Looking after your baby's skin. Do you know what's safe to use?

Rosie Taylor

Your baby’s skin is precious so what products are safe to use? Rosie Taylor looks at the latest research.

From baby washes, to moisturisers and even baby massage oils, there are so many baby skincare products these days that choosing which to use on your child can be overwhelming. Type “baby skin” into pharmacist Boots’ online shop, for example, and you’ll find 173 products on sale.

But just because products are being sold in high street stores by reputable brands, doesn’t mean you can automatically assume they are safe for your baby. Scientists have warned that while these products have passed cosmetic safety tests, many have not undergone clinical trials because they are not regulated in the same way as medical products. This means there is often no scientific evidence proving the products will not damage delicate baby skin.

Babies’ skin is different from adults’: it is softer, more delicate and susceptible to irritants. In children under two, the skin is not fully developed, which means everything from the way the skin cells align together to the skin’s ability to protect the body from infection is not as robust as in adults.

It can take up to two years for the skin to develop the barrier protects it from irritants. Its outer layer – the epidermis – is around 20 to 30 per cent thinner than adult skin, so it is more fragile. Baby skin has a relatively high level of lipids (fats) which mean oil-based products are more likely to cause it irritation. Babies also sweat less than adults but absorb and lose moisture more quickly. The skin can be more likely to develop conditions such as eczema, if not cared for properly.

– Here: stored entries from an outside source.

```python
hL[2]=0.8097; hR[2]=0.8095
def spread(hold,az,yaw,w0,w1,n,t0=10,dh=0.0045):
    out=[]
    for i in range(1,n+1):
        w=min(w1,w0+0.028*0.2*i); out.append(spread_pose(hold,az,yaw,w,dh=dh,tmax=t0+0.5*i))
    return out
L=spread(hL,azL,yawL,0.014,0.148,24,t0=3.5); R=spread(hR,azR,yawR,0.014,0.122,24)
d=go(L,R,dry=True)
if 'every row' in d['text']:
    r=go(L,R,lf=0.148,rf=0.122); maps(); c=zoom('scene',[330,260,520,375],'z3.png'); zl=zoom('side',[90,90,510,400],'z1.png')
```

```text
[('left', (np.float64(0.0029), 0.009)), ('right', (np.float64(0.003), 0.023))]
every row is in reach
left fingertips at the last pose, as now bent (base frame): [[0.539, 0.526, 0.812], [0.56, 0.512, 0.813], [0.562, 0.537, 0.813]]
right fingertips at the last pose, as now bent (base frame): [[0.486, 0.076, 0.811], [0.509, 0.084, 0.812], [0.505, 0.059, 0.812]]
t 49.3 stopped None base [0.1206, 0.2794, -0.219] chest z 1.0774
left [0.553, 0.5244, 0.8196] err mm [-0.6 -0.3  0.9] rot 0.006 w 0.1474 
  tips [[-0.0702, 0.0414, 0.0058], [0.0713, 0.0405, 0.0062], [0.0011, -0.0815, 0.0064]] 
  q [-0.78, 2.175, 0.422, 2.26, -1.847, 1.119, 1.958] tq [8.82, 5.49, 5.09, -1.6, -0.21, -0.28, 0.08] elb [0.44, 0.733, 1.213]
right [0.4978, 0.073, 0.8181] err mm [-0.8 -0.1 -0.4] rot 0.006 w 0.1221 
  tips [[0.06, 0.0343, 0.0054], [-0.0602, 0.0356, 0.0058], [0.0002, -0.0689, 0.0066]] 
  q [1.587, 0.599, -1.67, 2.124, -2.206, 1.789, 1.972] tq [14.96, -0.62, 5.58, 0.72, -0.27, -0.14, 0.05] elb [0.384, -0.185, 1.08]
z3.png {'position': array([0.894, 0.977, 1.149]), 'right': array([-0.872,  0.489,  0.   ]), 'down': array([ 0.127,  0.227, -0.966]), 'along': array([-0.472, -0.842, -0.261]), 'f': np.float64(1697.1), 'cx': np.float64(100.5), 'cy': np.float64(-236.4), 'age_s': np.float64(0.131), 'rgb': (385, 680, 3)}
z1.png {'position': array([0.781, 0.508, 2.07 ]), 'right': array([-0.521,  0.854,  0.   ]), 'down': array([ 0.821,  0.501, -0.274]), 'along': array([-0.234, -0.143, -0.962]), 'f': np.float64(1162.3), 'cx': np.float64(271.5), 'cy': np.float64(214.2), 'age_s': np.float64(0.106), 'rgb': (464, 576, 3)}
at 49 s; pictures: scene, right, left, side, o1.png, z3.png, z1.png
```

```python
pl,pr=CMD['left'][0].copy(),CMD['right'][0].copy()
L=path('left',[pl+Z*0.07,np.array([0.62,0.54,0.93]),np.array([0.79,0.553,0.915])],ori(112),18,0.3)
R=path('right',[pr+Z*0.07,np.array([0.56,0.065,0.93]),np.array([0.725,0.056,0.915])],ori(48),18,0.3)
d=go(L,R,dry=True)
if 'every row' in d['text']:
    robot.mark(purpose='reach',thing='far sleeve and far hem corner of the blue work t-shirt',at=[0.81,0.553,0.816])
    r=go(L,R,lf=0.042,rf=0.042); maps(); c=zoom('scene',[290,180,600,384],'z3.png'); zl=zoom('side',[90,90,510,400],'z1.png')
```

All this means treatments and products which work well for adults are not necessarily good for delicate baby skin.


 What the Study shows

Dr Carol Bedwell was part of a University of Manchester team which reviewed all the available scientific research from around the world into baby skincare. The researchers compared the results of studies from a variety of countries including the UK, but found there was very little reliable evidence proving any product had any benefits for babies.

They discovered there was “absolutely no evidence” about safety or efficacy when it came to haircare or baby massage products and evidence for others, such as bathing and washing products, was “relatively limited”.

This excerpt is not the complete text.